Adaptation towards scale-free dynamics improves cortical stimulus discrimination at the cost of reduced detection
Fig 3
Adaptation enhances discrimination at the cost of reduced detection: LFP rate coding.
(A) TOP: Typical rasters of LFP peaks (taken from all electrodes, randomly subsampled to 10%) showing response to 13 trials with the same background movie visual stimulus (no foreground). Detection was quantified based on the LFP peak count when the movie was off (pink box) compared to when the movie was on (blue or orange box). BOTTOM: For discrimination a foreground stimulus (4 different red dots) was presented during each of four blocks with 13 trials each, all with the same background movie stimulus. The red dot was presented either during the transient period just after background stimulus onset (blue box) or later during the steady-state (orange box). Note that the different foreground stimuli were more easily distinguished by the LFP peaks in the steady-state compared with the transient, but the presence of the background stimulus is more easily detected based on strong transient response. (B) Summary (n = 14 turtles) of how well the LFP peak count can detect the presence of the background stimulus.
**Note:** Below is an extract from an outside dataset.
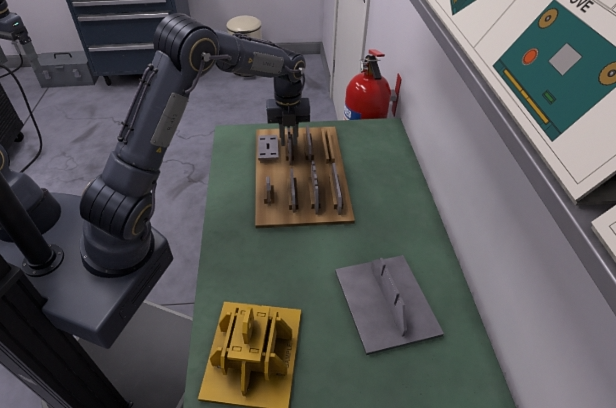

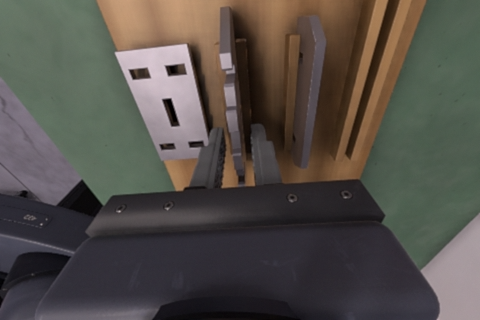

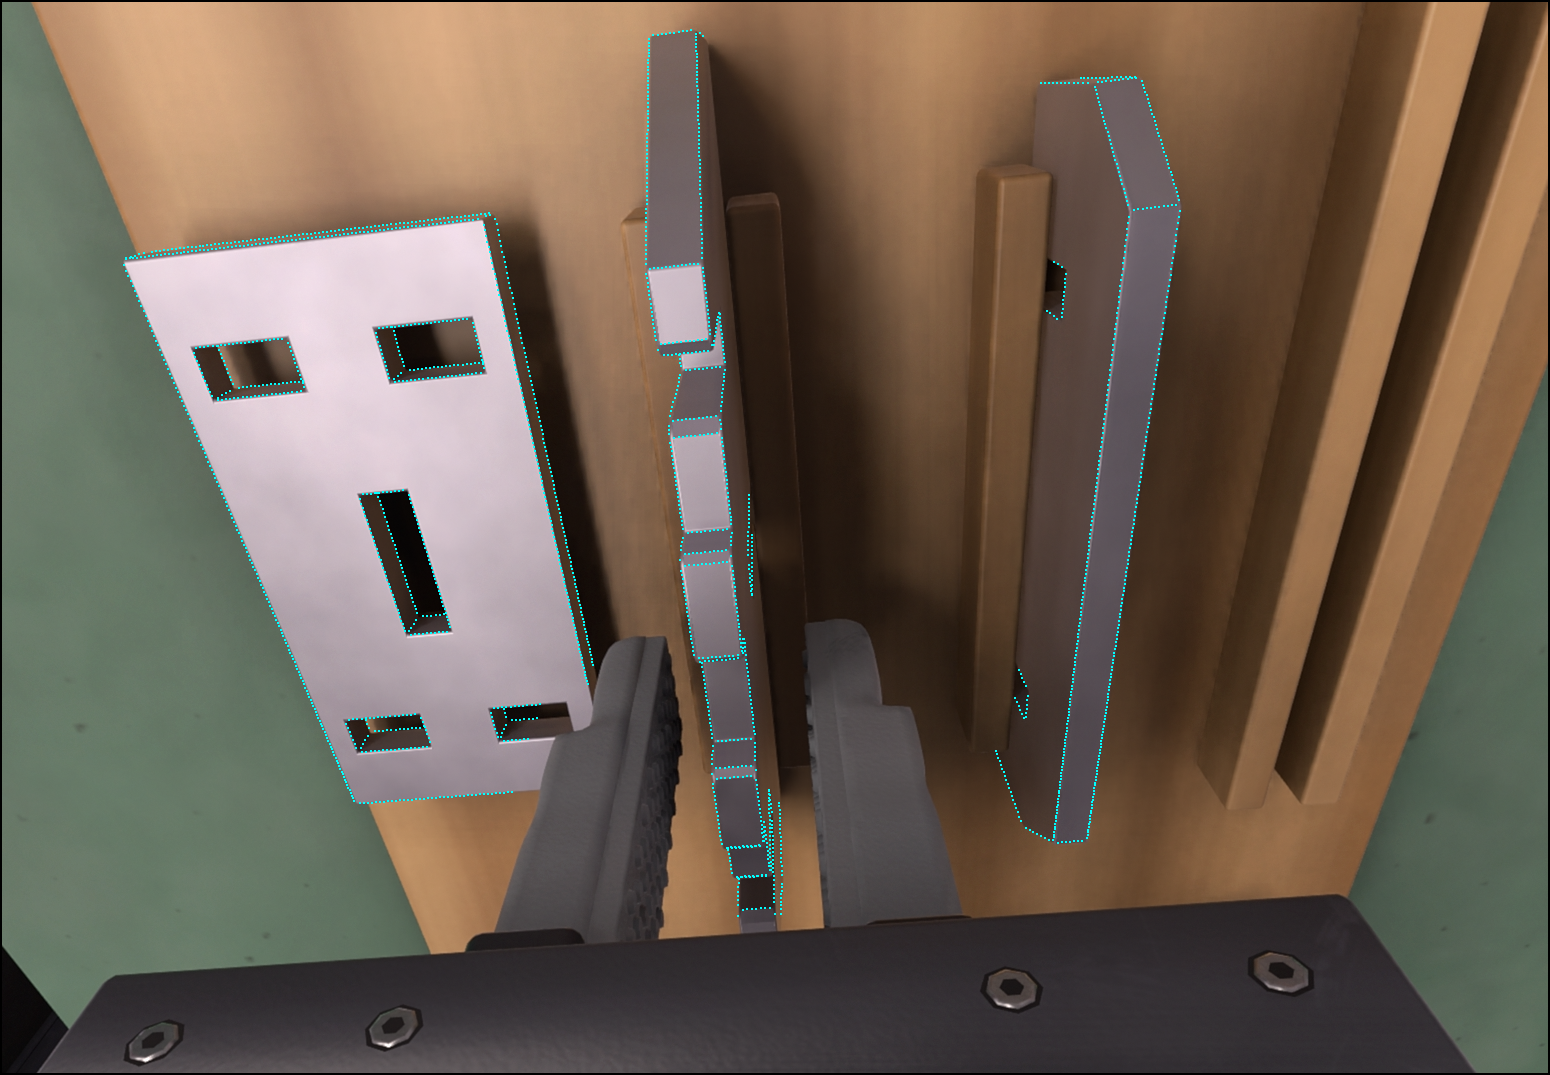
All turtles show a decrease in detection from transient to steady-state. (C) Summary of how well the LFP peak count can discriminate the four different foreground stimuli. Most turtles showed an increase in discrimination from transient to steady-state. (D, E) A more refined explanation of detection and discrimination is obtained by comparing to δ. Generally, lower δ resulted in enhanced discrimination and poorer detection, while higher δ exhibited the opposite trend. Thus, power-law distributed (low δ) population dynamics are associated with a functional trade-off, gaining discrimination at the cost of decreased detection. The inset is an expanded view to better show the correlation between discrimination and δ during the steady-state.